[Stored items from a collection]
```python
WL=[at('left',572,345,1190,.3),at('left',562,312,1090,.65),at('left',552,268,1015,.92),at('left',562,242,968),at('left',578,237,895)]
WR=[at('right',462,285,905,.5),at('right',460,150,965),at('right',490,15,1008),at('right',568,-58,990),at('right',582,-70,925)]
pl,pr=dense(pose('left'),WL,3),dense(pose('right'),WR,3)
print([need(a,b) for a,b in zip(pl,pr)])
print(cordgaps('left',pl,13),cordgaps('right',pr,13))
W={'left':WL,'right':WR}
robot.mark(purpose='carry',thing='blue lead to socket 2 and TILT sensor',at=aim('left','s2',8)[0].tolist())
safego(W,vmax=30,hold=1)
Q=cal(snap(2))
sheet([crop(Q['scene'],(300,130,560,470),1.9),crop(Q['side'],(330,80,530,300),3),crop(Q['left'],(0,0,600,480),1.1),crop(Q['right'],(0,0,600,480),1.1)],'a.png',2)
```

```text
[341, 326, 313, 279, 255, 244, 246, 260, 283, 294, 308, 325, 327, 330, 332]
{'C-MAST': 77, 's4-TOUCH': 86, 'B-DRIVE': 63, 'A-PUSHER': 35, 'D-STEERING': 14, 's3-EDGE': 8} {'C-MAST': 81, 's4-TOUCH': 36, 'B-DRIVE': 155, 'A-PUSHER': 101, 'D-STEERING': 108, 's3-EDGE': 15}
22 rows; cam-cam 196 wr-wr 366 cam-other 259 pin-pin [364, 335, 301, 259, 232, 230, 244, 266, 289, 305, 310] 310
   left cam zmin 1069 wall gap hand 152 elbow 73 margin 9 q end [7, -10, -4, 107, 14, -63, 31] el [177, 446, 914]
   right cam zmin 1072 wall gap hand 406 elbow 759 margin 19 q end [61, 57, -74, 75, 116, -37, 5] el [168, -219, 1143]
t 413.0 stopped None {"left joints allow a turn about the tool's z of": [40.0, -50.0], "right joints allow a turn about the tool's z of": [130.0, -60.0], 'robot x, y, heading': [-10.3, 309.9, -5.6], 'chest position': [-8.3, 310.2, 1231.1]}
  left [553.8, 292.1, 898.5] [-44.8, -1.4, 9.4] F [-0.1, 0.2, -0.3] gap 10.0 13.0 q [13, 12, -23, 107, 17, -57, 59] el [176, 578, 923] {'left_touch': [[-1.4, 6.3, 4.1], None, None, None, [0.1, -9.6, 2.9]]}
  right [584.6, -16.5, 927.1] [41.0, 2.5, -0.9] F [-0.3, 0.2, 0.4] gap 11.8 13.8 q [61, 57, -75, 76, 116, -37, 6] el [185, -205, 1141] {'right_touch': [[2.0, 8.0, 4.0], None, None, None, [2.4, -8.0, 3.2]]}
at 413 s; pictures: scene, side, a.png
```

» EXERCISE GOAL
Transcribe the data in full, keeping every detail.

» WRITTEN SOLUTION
```python
WL=[at('left',572,345,1190,.3),at('left',562,312,1090,.65),at('left',552,268,1015,.92),at('left',562,242,968),at('left',578,237,895)]
WR=[at('right',462,285,905,.5),at('right',460,150,965),at('right',490,15,1008),at('right',568,-58,990),at('right',582,-70,925)]
pl,pr=dense(pose('left'),WL,3),dense(pose('right'),WR,3)
print([need(a,b) for a,b in zip(pl,pr)])
print(cordgaps('left',pl,13),cordgaps('right',pr,13))
W={'left':WL,'right':WR}
robot.mark(purpose='carry',thing='blue lead to socket 2 and TILT sensor',at=aim('left','s2',8)[0].tolist())
safego(W,vmax=30,hold=1)
Q=cal(snap(2))
sheet([crop(Q['scene'],(300,130,560,470),1.9),crop(Q['side'],(330,80,530,300),3),crop(Q['left'],(0,0,600,480),1.1),crop(Q['right'],(0,0,600,480),1.1)],'a.png',2)
```

```text
[341, 326, 313, 279, 255, 244, 246, 260, 283, 294, 308, 325, 327, 330, 332]
{'C-MAST': 77, 's4-TOUCH': 86, 'B-DRIVE': 63, 'A-PUSHER': 35, 'D-STEERING': 14, 's3-EDGE': 8} {'C-MAST': 81, 's4-TOUCH': 36, 'B-DRIVE': 155, 'A-PUSHER': 101, 'D-STEERING': 108, 's3-EDGE': 15}
22 rows; cam-cam 196 wr-wr 366 cam-other 259 pin-pin [364, 335, 301, 259, 232, 230, 244, 266, 289, 305, 310] 310
   left cam zmin 1069 wall gap hand 152 elbow 73 margin 9 q end [7, -10, -4, 107, 14, -63, 31] el [177, 446, 914]
   right cam zmin 1072 wall gap hand 406 elbow 759 margin 19 q end [61, 57, -74, 75, 116, -37, 5] el [168, -219, 1143]
t 413.0 stopped None {"left joints allow a turn about the tool's z of": [40.0, -50.0], "right joints allow a turn about the tool's z of": [130.0, -60.0], 'robot x, y, heading': [-10.3, 309.9, -5.6], 'chest position': [-8.3, 310.2, 1231.1]}
  left [553.8, 292.1, 898.5] [-44.8, -1.4, 9.4] F [-0.1, 0.2, -0.3] gap 10.0 13.0 q [13, 12, -23, 107, 17, -57, 59] el [176, 578, 923] {'left_touch': [[-1.4, 6.3, 4.1], None, None, None, [0.1, -9.6, 2.9]]}
  right [584.6, -16.5, 927.1] [41.0, 2.5, -0.9] F [-0.3, 0.2, 0.4] gap 11.8 13.8 q [61, 57, -75, 76, 116, -37, 6] el [185, -205, 1141] {'right_touch': [[2.0, 8.0, 4.0], None, None, None, [2.4, -8.0, 3.2]]}
at 413 s; pictures: scene, side, a.png
```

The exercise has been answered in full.